Petit à petit, nous approchons, l'avion descend à un rythme régulier.
Je distingue de mieux en mieux cette large étendue, paysage de rêve.
On est déjà en finale, et je commence à m'étonner de l'attitude de l'appareil.
Il ne me semble pas qu'on ait ralenti, et les becs et volets sont toujours sagement rentrés.
Pourtant, on approche. Que se passe-t-il devant ?!
Je garde le nez collé au hublot avec étonnement, on ne doit plus être qu'à mille pieds tout au plus.
Une arrivée rapide ? Il y a peut-être simplement du trafic qui se presse derrière nous.

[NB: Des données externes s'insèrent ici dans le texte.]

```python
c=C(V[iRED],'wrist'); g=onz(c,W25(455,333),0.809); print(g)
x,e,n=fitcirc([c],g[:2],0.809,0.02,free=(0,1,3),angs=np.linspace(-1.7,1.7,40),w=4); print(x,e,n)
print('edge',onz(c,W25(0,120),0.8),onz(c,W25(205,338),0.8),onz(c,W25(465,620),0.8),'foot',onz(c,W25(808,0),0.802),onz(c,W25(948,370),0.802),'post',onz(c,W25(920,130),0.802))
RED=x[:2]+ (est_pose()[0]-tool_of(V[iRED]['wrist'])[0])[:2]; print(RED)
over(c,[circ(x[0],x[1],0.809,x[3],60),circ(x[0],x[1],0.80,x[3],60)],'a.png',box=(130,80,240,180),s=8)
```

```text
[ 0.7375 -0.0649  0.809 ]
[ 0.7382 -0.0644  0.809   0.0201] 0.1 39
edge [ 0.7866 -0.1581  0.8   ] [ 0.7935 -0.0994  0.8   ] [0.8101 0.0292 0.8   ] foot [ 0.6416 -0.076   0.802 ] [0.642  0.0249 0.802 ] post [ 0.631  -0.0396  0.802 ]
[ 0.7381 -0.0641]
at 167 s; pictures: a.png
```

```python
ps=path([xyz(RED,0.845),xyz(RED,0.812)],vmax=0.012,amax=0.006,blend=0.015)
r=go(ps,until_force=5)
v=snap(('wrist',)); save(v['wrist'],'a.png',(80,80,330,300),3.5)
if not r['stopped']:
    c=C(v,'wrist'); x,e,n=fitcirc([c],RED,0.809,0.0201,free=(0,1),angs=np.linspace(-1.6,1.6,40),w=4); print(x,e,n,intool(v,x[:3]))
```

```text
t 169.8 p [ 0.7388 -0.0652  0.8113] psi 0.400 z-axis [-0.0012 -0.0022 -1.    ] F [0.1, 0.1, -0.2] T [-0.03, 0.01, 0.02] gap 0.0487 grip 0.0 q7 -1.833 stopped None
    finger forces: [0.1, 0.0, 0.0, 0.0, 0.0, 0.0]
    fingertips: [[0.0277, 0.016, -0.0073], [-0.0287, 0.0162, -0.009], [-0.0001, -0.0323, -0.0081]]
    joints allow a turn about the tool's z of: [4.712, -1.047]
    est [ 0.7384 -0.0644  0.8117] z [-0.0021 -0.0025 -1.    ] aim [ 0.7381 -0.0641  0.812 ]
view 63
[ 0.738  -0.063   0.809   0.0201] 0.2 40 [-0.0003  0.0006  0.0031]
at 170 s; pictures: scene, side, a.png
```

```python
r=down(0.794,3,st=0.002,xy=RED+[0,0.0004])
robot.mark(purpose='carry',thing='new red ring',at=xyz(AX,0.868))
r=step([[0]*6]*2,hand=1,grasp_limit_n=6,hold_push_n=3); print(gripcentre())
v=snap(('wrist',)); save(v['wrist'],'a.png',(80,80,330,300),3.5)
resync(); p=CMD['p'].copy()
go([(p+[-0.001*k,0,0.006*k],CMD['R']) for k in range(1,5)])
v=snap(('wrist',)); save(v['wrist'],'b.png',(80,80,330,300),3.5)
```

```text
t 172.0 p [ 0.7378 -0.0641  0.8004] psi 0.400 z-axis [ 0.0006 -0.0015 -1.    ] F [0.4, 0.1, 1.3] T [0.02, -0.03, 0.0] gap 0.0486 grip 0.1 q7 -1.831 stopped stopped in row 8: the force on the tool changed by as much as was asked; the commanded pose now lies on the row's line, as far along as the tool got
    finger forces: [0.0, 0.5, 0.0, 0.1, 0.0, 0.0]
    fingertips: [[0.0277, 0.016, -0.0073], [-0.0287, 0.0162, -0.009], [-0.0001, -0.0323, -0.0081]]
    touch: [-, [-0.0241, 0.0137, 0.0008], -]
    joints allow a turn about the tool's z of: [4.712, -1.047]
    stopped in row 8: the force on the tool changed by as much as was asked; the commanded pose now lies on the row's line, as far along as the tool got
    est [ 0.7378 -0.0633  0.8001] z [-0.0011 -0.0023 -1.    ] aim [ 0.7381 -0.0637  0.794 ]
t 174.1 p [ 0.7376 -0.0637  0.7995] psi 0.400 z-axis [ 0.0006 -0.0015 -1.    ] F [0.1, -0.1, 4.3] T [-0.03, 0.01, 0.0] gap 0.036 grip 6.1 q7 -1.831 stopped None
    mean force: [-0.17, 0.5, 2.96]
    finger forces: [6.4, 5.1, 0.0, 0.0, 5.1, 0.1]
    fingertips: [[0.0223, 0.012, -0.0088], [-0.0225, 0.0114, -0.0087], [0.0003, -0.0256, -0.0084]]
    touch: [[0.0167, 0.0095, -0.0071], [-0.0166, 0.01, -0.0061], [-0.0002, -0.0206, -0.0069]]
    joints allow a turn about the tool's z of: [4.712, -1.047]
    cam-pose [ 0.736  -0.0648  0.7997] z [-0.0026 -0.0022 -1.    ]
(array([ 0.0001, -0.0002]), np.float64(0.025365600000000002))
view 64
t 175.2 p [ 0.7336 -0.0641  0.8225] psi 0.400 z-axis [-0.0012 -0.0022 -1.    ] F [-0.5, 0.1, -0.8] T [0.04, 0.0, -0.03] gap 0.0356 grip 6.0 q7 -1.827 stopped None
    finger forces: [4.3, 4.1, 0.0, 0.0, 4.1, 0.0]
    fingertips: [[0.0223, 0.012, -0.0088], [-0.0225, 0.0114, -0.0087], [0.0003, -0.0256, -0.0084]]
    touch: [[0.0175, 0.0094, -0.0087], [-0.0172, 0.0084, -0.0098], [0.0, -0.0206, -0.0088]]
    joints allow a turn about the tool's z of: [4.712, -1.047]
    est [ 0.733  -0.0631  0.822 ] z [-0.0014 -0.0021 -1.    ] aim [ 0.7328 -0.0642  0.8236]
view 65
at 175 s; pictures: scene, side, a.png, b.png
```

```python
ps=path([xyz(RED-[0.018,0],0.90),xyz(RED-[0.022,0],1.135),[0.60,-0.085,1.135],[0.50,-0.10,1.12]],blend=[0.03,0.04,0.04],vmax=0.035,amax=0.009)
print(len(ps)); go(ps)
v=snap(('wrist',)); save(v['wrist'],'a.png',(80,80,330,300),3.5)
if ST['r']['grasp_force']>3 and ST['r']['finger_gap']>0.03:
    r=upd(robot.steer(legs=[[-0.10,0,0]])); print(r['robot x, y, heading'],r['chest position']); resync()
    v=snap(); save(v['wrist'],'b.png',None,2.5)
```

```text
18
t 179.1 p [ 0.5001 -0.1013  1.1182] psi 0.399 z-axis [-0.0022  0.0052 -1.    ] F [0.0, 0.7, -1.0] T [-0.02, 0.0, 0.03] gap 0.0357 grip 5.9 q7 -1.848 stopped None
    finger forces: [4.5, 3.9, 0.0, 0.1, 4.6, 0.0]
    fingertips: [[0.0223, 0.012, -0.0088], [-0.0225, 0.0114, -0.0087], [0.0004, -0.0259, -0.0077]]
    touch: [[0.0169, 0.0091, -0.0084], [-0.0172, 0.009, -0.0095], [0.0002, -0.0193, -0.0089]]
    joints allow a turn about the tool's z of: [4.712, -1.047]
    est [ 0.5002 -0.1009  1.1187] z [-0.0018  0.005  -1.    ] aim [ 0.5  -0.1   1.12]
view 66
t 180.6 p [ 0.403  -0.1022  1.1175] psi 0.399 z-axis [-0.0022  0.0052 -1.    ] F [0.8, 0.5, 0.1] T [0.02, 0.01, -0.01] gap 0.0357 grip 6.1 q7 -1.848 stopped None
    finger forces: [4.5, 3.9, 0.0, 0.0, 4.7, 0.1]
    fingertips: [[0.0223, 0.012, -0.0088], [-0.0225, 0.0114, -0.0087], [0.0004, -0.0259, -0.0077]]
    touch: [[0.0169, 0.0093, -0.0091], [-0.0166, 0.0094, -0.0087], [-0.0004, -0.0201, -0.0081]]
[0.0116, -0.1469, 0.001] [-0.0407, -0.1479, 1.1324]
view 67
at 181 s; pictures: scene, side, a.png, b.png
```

On descend, toujours en lisse. Peut-être une panne de volets ? Et la vitesse, une fausse impression ?
J'essaie de me rassurer... Difficile, surtout qu'on est maintenant très près, et je n'ai pas entendu les trains sortir.
Pourtant, impossible de louper un atterrissage sur une surface si plane, si large, si longue, si paisible. Le temps est au beau fixe et le vent parait sage.
Cinquante pieds, trop tard pour le train, cette fois ci, il n'y a plus qu'à tenter un atterrissage sur le ventre, après tout, cela peut réussir.
Mais comme le reste, l'arrondi se fait attendre, on continue à descendre comme si la piste était encore loin.
On va se louper, désormais, c'est sûr !
Impact ! On passe au travers. Vu son poids, l'avion perfore littéralement la surface, pas un bruit, mais on ne voit plus rien par le hublot.
Période de trouble, puis, quelques dizaines de secondes plus tard (une éternité), on sort de la couche, ci-dessous, l'Islande se dessine.
Je suis très déçu, les nuages présentaient une surface si plane aujourd'hui qu'il était forcément possible de s'y poser.
Les pilotes n'ont rient essayé, ils nous ont fait loupé une bien belle occasion !
Je leur en veux, le pire, c'est qu'ils ne se sont peut-être même rendu compte de rien...
Encore une fois, on sera contraint d'atterrir sur terre.